I came back with nowhere to go but a land rig. I had plenty of money in  
the bank and plenty of prospects. I decided to try life on a land rig and  
leave if it didn't suit me. It was terrible. My lifestyle differences are  
too great for me to live with rednecks. Offshore was easy; there was no  
alcohol, and we all ate in a galley. On a land rig, my not drinking or  
eating Hot Pockets made the other's suspicious.

But I stayed. I wasn't sure why at first, but in time came to understand  
consciously that an environments effects your past as much as it does your  
present or future. I liked living with my hobo past. I like to feel like a  
laborer. And my home life was extraordinary. I had two weeks of vacation a  
month. So much time to nap on the bayous, ride my bicycles, have tiny  
adventures.

Things changed two years ago. I was working some extra time on a rig that  
was only 35 minutes from my house. One day, when we got off, a man from  
the safety department was waiting to train us on some new forms. He  
offered to read the training presentation himself or allow us to read it  
individually. I asked if he would let /me/ read it. He allowed this and I,  
wanting to get home, read the presentation /very/ quickly. The safety man  
pulled out his phone and recorded my "speed-reading."

I shortly returned to my usual assignment hundreds of miles away, but the  
safety man came back looking for me. He tracked me down and offered me a  
job with the safety department. I didn't know what the job was or what it  
paid, but, on a whim, I said, "Sure. When to I start?" It wasn't that  
easy. Took almost a year to get into the department, but I eventually did.

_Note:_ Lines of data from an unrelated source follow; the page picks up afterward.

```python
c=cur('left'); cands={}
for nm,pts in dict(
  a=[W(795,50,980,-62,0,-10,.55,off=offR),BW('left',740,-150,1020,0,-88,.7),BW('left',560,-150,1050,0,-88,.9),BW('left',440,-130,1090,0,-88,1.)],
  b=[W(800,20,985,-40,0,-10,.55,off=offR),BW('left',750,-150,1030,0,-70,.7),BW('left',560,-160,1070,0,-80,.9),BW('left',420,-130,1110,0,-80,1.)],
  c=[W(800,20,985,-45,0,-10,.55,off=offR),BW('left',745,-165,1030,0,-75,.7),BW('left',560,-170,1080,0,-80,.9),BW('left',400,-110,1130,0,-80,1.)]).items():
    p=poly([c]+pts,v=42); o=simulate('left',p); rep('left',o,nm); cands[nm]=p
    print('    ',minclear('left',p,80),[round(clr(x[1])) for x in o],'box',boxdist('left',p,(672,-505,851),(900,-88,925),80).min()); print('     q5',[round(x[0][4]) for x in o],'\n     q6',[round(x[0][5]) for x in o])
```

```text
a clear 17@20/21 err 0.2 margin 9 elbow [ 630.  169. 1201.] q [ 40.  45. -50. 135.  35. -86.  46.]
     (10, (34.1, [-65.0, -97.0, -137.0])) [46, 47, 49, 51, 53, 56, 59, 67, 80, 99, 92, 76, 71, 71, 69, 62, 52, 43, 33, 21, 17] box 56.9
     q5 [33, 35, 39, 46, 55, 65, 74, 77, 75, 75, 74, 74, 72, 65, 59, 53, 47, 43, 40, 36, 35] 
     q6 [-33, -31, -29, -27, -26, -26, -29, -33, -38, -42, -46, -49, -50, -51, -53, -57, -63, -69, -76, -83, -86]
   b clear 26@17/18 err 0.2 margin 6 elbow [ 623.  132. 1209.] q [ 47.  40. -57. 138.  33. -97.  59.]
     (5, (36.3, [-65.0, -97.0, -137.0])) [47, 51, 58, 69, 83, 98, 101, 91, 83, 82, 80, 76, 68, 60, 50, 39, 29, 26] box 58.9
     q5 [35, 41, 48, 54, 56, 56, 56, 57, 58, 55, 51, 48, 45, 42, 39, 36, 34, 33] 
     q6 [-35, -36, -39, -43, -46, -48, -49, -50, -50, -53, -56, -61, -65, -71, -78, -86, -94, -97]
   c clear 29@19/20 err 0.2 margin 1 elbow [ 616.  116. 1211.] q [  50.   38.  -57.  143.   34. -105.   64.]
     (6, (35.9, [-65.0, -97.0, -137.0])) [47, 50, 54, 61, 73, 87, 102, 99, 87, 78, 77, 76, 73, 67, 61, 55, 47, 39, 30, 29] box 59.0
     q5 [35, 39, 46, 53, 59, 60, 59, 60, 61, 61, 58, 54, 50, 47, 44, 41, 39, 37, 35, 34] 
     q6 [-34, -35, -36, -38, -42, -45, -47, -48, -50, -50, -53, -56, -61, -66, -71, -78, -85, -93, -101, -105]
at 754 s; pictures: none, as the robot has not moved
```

I wasn't well liked on the land rig. I was even hated by some. But I was  
loved by the safety department. My work ethic again impressed. I was  
traveling between rigs and doing inspections. In addition to merely  
finding problems, I took it upon myself to correct them, and that often  
meant shoveling, hammering, and lifting, things no one had ever seen a  
"safety man" do. After a year (we're now up to last February), I was  
offered a job in the office.

Now 38, I still feel too young to work in an office, but my time traveling  
in the safety department through motels on land and redneck galleys  
offshore has taken a physical toll. I have had to eat a lot of shit, and  
this assault on my devout atheist principles has become an obsession. The  
office is only six miles away, so I can ride my bicycle, and I'm home most  
nights. Carrie Ann is, in theory, glad to have me there but sill getting  
used to sharing the house. Work moves very slowly in the office. Too many  
meetings.
-----

It was in my new capacity as HSE Compliance Coordinator that I was flying  
out to a rig Monday with six others (All above me. One a VP) to confront a  
problem rig on their own turf. One of the six was the rig manager who  
confronted me about my green hair seven years ago. At the heliport, he  
held up an issue of "Teen Vogue" with a blue-haired girl on the cover and  
smiled at me. As you know[2], the green hair story was all but retired by  
the end of the day. He has a better story to tell about me now. The seven  
of us made an extraordinary entrance at the rig when we crashed into the  
water only a few feet from it. Thanks to the experience of the pilot, we  
were all able to escape, but the helicopter is in two pieces on the bottom  
of the Gulf of Mexico.

TGIF?

-Shay

[1] Play on something Jim had said.

[2] I had just contacted Jim before getting on the helicopter: "I've been  
working on a short story ... Would you be willing to give it a read? I'm  
about to get into a helicopter, but I can send it out to you tonight."  
Several hours later: "Ha! The helicopter crashed!"